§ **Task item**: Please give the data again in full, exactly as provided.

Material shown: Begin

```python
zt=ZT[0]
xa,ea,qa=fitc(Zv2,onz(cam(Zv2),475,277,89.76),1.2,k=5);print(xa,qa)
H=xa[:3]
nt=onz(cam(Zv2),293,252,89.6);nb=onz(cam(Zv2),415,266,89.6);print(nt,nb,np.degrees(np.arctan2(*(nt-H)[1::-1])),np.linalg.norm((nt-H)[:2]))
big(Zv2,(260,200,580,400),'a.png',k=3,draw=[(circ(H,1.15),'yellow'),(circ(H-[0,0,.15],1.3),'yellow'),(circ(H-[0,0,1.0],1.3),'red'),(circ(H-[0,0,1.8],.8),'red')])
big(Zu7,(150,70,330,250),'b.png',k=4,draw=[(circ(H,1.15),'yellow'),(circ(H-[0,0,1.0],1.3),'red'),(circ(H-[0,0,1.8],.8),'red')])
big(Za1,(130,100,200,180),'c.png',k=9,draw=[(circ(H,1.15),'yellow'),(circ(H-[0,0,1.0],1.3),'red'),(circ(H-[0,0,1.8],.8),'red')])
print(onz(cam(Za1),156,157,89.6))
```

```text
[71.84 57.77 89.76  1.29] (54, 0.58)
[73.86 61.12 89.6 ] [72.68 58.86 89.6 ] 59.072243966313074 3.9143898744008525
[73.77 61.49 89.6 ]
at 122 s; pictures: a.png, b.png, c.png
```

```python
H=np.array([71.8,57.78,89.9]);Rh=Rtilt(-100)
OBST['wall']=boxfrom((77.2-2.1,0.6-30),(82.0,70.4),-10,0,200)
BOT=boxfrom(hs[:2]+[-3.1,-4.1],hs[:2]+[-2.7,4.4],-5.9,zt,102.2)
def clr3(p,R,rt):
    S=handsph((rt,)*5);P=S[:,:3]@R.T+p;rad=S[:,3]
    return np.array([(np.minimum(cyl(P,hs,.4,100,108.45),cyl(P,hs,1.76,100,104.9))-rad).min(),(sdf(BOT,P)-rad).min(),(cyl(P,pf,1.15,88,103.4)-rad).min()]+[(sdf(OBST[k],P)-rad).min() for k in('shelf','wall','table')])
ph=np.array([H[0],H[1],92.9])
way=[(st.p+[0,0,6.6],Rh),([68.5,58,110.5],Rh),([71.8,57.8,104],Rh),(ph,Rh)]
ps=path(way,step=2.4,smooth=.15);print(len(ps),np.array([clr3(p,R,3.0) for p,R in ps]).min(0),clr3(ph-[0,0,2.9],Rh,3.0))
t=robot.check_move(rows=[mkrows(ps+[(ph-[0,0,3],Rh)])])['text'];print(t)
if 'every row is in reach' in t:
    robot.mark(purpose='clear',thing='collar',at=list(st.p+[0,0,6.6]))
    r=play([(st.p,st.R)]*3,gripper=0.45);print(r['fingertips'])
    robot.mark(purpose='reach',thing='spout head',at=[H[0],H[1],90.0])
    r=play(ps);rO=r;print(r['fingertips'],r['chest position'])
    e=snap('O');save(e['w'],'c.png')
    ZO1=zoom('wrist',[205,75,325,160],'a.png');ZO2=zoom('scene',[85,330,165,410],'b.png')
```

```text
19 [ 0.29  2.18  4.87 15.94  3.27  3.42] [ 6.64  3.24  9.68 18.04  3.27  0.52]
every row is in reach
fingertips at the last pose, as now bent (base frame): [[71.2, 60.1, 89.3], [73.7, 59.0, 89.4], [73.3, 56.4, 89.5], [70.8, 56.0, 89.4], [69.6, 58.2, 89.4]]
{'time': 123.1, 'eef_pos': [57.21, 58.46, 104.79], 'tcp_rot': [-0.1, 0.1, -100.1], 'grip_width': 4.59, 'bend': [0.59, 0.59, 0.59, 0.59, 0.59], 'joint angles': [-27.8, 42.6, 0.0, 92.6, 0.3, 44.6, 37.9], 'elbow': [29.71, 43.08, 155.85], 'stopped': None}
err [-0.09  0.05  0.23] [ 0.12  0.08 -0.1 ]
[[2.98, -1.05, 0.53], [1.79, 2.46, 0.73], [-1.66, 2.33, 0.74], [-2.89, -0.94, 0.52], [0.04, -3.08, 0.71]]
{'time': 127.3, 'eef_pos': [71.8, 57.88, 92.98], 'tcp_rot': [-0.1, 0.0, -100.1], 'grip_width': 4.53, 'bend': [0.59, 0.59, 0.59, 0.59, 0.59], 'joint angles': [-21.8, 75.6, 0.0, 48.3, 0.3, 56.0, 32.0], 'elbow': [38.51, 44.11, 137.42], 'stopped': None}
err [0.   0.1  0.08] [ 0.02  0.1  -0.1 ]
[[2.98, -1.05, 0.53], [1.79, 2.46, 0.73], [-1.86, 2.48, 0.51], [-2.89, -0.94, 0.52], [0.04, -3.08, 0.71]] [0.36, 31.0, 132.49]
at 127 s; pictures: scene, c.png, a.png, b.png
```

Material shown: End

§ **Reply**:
```python
zt=ZT[0]
xa,ea,qa=fitc(Zv2,onz(cam(Zv2),475,277,89.76),1.2,k=5);print(xa,qa)
H=xa[:3]
nt=onz(cam(Zv2),293,252,89.6);nb=onz(cam(Zv2),415,266,89.6);print(nt,nb,np.degrees(np.arctan2(*(nt-H)[1::-1])),np.linalg.norm((nt-H)[:2]))
big(Zv2,(260,200,580,400),'a.png',k=3,draw=[(circ(H,1.15),'yellow'),(circ(H-[0,0,.15],1.3),'yellow'),(circ(H-[0,0,1.0],1.3),'red'),(circ(H-[0,0,1.8],.8),'red')])
big(Zu7,(150,70,330,250),'b.png',k=4,draw=[(circ(H,1.15),'yellow'),(circ(H-[0,0,1.0],1.3),'red'),(circ(H-[0,0,1.8],.8),'red')])
big(Za1,(130,100,200,180),'c.png',k=9,draw=[(circ(H,1.15),'yellow'),(circ(H-[0,0,1.0],1.3),'red'),(circ(H-[0,0,1.8],.8),'red')])
print(onz(cam(Za1),156,157,89.6))
```

```text
[71.84 57.77 89.76  1.29] (54, 0.58)
[73.86 61.12 89.6 ] [72.68 58.86 89.6 ] 59.072243966313074 3.9143898744008525
[73.77 61.49 89.6 ]
at 122 s; pictures: a.png, b.png, c.png
```

```python
H=np.array([71.8,57.78,89.9]);Rh=Rtilt(-100)
OBST['wall']=boxfrom((77.2-2.1,0.6-30),(82.0,70.4),-10,0,200)
BOT=boxfrom(hs[:2]+[-3.1,-4.1],hs[:2]+[-2.7,4.4],-5.9,zt,102.2)
def clr3(p,R,rt):
    S=handsph((rt,)*5);P=S[:,:3]@R.T+p;rad=S[:,3]
    return np.array([(np.minimum(cyl(P,hs,.4,100,108.45),cyl(P,hs,1.76,100,104.9))-rad).min(),(sdf(BOT,P)-rad).min(),(cyl(P,pf,1.15,88,103.4)-rad).min()]+[(sdf(OBST[k],P)-rad).min() for k in('shelf','wall','table')])
ph=np.array([H[0],H[1],92.9])
way=[(st.p+[0,0,6.6],Rh),([68.5,58,110.5],Rh),([71.8,57.8,104],Rh),(ph,Rh)]
ps=path(way,step=2.4,smooth=.15);print(len(ps),np.array([clr3(p,R,3.0) for p,R in ps]).min(0),clr3(ph-[0,0,2.9],Rh,3.0))
t=robot.check_move(rows=[mkrows(ps+[(ph-[0,0,3],Rh)])])['text'];print(t)
if 'every row is in reach' in t:
    robot.mark(purpose='clear',thing='collar',at=list(st.p+[0,0,6.6]))
    r=play([(st.p,st.R)]*3,gripper=0.45);print(r['fingertips'])
    robot.mark(purpose='reach',thing='spout head',at=[H[0],H[1],90.0])
    r=play(ps);rO=r;print(r['fingertips'],r['chest position'])
    e=snap('O');save(e['w'],'c.png')
    ZO1=zoom('wrist',[205,75,325,160],'a.png');ZO2=zoom('scene',[85,330,165,410],'b.png')
```

```text
19 [ 0.29  2.18  4.87 15.94  3.27  3.42] [ 6.64  3.24  9.68 18.04  3.27  0.52]
every row is in reach
fingertips at the last pose, as now bent (base frame): [[71.2, 60.1, 89.3], [73.7, 59.0, 89.4], [73.3, 56.4, 89.5], [70.8, 56.0, 89.4], [69.6, 58.2, 89.4]]
{'time': 123.1, 'eef_pos': [57.21, 58.46, 104.79], 'tcp_rot': [-0.1, 0.1, -100.1], 'grip_width': 4.59, 'bend': [0.59, 0.59, 0.59, 0.59, 0.59], 'joint angles': [-27.8, 42.6, 0.0, 92.6, 0.3, 44.6, 37.9], 'elbow': [29.71, 43.08, 155.85], 'stopped': None}
err [-0.09  0.05  0.23] [ 0.12  0.08 -0.1 ]
[[2.98, -1.05, 0.53], [1.79, 2.46, 0.73], [-1.66, 2.33, 0.74], [-2.89, -0.94, 0.52], [0.04, -3.08, 0.71]]
{'time': 127.3, 'eef_pos': [71.8, 57.88, 92.98], 'tcp_rot': [-0.1, 0.0, -100.1], 'grip_width': 4.53, 'bend': [0.59, 0.59, 0.59, 0.59, 0.59], 'joint angles': [-21.8, 75.6, 0.0, 48.3, 0.3, 56.0, 32.0], 'elbow': [38.51, 44.11, 137.42], 'stopped': None}
err [0.   0.1  0.08] [ 0.02  0.1  -0.1 ]
[[2.98, -1.05, 0.53], [1.79, 2.46, 0.73], [-1.86, 2.48, 0.51], [-2.89, -0.94, 0.52], [0.04, -3.08, 0.71]] [0.36, 31.0, 132.49]
at 127 s; pictures: scene, c.png, a.png, b.png
```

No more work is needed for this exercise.